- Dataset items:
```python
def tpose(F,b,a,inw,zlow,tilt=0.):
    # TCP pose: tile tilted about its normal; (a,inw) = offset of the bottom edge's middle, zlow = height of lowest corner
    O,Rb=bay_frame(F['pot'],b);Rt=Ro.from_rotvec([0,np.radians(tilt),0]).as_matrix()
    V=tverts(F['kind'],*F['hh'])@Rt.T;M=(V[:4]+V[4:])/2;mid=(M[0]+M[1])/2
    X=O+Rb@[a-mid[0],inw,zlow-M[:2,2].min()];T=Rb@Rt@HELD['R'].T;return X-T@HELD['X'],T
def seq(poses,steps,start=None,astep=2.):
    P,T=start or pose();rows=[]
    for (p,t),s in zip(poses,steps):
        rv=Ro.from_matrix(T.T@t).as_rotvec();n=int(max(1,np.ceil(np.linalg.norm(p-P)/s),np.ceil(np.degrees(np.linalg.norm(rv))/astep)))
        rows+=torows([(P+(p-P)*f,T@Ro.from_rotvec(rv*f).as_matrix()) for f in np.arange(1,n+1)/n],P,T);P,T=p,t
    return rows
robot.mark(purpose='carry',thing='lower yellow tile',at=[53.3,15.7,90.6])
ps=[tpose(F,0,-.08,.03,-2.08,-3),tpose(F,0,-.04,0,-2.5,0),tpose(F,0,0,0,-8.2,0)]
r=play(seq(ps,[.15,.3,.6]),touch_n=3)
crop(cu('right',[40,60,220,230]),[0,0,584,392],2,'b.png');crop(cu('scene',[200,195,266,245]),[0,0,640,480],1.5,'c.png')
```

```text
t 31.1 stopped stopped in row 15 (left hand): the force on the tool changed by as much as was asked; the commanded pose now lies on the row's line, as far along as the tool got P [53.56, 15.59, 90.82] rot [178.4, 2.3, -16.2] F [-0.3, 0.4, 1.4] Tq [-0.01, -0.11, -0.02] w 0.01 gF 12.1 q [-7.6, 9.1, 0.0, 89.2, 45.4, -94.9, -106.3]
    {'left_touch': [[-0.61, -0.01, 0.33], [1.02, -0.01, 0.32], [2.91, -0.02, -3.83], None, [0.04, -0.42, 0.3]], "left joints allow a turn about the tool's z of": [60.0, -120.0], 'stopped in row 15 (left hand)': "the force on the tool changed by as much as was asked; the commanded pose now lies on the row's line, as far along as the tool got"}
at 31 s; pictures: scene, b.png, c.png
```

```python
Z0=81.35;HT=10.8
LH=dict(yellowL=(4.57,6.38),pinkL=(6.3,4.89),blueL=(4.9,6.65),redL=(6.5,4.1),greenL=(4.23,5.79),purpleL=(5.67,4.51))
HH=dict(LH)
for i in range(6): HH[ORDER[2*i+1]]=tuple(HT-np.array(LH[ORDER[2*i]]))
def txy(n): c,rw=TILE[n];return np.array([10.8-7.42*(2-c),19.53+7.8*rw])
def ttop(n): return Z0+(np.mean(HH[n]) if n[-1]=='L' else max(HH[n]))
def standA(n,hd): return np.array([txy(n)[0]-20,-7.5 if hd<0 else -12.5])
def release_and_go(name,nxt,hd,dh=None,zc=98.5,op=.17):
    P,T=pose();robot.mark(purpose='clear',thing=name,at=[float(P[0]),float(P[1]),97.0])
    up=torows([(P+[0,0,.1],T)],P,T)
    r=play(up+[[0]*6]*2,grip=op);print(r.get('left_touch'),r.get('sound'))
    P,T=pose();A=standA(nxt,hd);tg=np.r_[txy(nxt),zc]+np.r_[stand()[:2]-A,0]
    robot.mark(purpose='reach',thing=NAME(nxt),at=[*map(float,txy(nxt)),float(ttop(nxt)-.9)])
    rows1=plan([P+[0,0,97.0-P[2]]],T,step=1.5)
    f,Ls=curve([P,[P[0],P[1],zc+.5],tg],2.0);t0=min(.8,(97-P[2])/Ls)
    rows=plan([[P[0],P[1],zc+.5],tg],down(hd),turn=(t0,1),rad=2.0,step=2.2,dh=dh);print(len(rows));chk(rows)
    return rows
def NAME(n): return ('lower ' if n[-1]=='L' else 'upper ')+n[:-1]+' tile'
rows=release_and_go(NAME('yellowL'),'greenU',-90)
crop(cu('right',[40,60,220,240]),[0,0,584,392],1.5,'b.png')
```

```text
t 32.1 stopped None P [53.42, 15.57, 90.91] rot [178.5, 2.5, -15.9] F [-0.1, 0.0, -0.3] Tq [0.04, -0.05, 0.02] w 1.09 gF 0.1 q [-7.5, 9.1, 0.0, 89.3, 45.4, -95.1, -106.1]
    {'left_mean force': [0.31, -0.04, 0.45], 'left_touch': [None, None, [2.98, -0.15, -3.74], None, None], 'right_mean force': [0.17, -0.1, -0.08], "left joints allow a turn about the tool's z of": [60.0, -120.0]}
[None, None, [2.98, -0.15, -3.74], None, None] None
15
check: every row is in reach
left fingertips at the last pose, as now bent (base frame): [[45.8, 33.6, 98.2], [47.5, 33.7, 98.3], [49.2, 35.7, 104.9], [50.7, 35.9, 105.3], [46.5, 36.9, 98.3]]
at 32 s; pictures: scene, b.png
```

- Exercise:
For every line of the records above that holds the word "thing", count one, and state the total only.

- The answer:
3